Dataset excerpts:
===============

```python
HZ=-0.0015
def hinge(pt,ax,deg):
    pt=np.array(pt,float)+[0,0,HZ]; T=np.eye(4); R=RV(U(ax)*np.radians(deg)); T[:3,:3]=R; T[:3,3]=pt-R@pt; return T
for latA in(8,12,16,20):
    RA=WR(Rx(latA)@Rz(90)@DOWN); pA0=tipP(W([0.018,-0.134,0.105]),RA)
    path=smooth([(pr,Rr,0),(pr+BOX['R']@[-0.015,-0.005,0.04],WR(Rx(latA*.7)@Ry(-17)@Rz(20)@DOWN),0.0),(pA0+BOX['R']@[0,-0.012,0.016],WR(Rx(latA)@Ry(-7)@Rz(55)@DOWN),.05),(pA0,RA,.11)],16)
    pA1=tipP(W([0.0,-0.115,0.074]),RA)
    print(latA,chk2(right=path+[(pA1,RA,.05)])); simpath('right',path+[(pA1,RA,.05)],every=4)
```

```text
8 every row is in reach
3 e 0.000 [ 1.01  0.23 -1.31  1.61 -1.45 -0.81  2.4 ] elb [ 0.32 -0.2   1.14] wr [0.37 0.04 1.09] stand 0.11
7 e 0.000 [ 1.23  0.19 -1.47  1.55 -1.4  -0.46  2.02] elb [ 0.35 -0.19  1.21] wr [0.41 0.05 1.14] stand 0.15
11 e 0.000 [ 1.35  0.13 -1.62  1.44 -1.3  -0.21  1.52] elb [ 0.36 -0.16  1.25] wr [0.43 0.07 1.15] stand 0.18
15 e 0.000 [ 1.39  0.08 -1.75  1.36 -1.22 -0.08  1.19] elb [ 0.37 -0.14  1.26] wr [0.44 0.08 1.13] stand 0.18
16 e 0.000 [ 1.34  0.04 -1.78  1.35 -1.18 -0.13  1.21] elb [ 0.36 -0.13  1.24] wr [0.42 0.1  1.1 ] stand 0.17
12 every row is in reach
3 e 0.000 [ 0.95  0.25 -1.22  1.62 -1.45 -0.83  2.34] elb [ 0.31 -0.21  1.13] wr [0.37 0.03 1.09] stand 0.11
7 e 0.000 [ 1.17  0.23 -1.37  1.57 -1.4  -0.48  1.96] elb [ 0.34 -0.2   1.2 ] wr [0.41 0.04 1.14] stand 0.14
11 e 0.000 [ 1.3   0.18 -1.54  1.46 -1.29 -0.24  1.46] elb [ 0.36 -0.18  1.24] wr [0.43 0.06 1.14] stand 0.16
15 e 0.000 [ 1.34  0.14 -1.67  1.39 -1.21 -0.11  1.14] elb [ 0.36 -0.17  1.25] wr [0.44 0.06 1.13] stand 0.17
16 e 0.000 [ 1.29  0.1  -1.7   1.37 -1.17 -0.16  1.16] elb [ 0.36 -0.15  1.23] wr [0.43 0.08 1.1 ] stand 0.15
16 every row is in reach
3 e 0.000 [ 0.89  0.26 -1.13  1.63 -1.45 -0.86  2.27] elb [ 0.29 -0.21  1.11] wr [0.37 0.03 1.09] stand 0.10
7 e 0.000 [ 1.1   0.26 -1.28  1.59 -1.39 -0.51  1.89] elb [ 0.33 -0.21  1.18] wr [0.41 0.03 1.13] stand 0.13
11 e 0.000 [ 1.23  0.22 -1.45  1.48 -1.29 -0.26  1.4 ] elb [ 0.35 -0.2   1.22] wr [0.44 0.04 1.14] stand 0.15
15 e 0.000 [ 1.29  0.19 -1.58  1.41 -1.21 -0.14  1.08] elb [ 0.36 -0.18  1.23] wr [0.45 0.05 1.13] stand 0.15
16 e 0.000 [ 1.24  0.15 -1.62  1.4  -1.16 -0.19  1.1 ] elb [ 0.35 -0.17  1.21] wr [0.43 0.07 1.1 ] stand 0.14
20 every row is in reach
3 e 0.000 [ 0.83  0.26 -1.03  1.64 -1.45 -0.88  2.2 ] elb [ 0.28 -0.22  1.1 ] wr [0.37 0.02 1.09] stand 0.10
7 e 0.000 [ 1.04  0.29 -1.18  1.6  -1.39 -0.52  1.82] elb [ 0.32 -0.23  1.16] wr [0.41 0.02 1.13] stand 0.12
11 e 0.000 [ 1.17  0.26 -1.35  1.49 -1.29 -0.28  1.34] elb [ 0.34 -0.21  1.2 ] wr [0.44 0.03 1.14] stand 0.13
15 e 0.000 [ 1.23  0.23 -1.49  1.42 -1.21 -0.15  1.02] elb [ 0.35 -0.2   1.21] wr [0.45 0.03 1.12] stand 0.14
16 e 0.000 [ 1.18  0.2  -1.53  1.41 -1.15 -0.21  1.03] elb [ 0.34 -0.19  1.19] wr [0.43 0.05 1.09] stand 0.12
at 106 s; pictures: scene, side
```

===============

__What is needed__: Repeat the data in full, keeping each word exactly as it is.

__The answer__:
```python
HZ=-0.0015
def hinge(pt,ax,deg):
    pt=np.array(pt,float)+[0,0,HZ]; T=np.eye(4); R=RV(U(ax)*np.radians(deg)); T[:3,:3]=R; T[:3,3]=pt-R@pt; return T
for latA in(8,12,16,20):
    RA=WR(Rx(latA)@Rz(90)@DOWN); pA0=tipP(W([0.018,-0.134,0.105]),RA)
    path=smooth([(pr,Rr,0),(pr+BOX['R']@[-0.015,-0.005,0.04],WR(Rx(latA*.7)@Ry(-17)@Rz(20)@DOWN),0.0),(pA0+BOX['R']@[0,-0.012,0.016],WR(Rx(latA)@Ry(-7)@Rz(55)@DOWN),.05),(pA0,RA,.11)],16)
    pA1=tipP(W([0.0,-0.115,0.074]),RA)
    print(latA,chk2(right=path+[(pA1,RA,.05)])); simpath('right',path+[(pA1,RA,.05)],every=4)
```

```text
8 every row is in reach
3 e 0.000 [ 1.01  0.23 -1.31  1.61 -1.45 -0.81  2.4 ] elb [ 0.32 -0.2   1.14] wr [0.37 0.04 1.09] stand 0.11
7 e 0.000 [ 1.23  0.19 -1.47  1.55 -1.4  -0.46  2.02] elb [ 0.35 -0.19  1.21] wr [0.41 0.05 1.14] stand 0.15
11 e 0.000 [ 1.35  0.13 -1.62  1.44 -1.3  -0.21  1.52] elb [ 0.36 -0.16  1.25] wr [0.43 0.07 1.15] stand 0.18
15 e 0.000 [ 1.39  0.08 -1.75  1.36 -1.22 -0.08  1.19] elb [ 0.37 -0.14  1.26] wr [0.44 0.08 1.13] stand 0.18
16 e 0.000 [ 1.34  0.04 -1.78  1.35 -1.18 -0.13  1.21] elb [ 0.36 -0.13  1.24] wr [0.42 0.1  1.1 ] stand 0.17
12 every row is in reach
3 e 0.000 [ 0.95  0.25 -1.22  1.62 -1.45 -0.83  2.34] elb [ 0.31 -0.21  1.13] wr [0.37 0.03 1.09] stand 0.11
7 e 0.000 [ 1.17  0.23 -1.37  1.57 -1.4  -0.48  1.96] elb [ 0.34 -0.2   1.2 ] wr [0.41 0.04 1.14] stand 0.14
11 e 0.000 [ 1.3   0.18 -1.54  1.46 -1.29 -0.24  1.46] elb [ 0.36 -0.18  1.24] wr [0.43 0.06 1.14] stand 0.16
15 e 0.000 [ 1.34  0.14 -1.67  1.39 -1.21 -0.11  1.14] elb [ 0.36 -0.17  1.25] wr [0.44 0.06 1.13] stand 0.17
16 e 0.000 [ 1.29  0.1  -1.7   1.37 -1.17 -0.16  1.16] elb [ 0.36 -0.15  1.23] wr [0.43 0.08 1.1 ] stand 0.15
16 every row is in reach
3 e 0.000 [ 0.89  0.26 -1.13  1.63 -1.45 -0.86  2.27] elb [ 0.29 -0.21  1.11] wr [0.37 0.03 1.09] stand 0.10
7 e 0.000 [ 1.1   0.26 -1.28  1.59 -1.39 -0.51  1.89] elb [ 0.33 -0.21  1.18] wr [0.41 0.03 1.13] stand 0.13
11 e 0.000 [ 1.23  0.22 -1.45  1.48 -1.29 -0.26  1.4 ] elb [ 0.35 -0.2   1.22] wr [0.44 0.04 1.14] stand 0.15
15 e 0.000 [ 1.29  0.19 -1.58  1.41 -1.21 -0.14  1.08] elb [ 0.36 -0.18  1.23] wr [0.45 0.05 1.13] stand 0.15
16 e 0.000 [ 1.24  0.15 -1.62  1.4  -1.16 -0.19  1.1 ] elb [ 0.35 -0.17  1.21] wr [0.43 0.07 1.1 ] stand 0.14
20 every row is in reach
3 e 0.000 [ 0.83  0.26 -1.03  1.64 -1.45 -0.88  2.2 ] elb [ 0.28 -0.22  1.1 ] wr [0.37 0.02 1.09] stand 0.10
7 e 0.000 [ 1.04  0.29 -1.18  1.6  -1.39 -0.52  1.82] elb [ 0.32 -0.23  1.16] wr [0.41 0.02 1.13] stand 0.12
11 e 0.000 [ 1.17  0.26 -1.35  1.49 -1.29 -0.28  1.34] elb [ 0.34 -0.21  1.2 ] wr [0.44 0.03 1.14] stand 0.13
15 e 0.000 [ 1.23  0.23 -1.49  1.42 -1.21 -0.15  1.02] elb [ 0.35 -0.2   1.21] wr [0.45 0.03 1.12] stand 0.14
16 e 0.000 [ 1.18  0.2  -1.53  1.41 -1.15 -0.21  1.03] elb [ 0.34 -0.19  1.19] wr [0.43 0.05 1.09] stand 0.12
at 106 s; pictures: scene, side
```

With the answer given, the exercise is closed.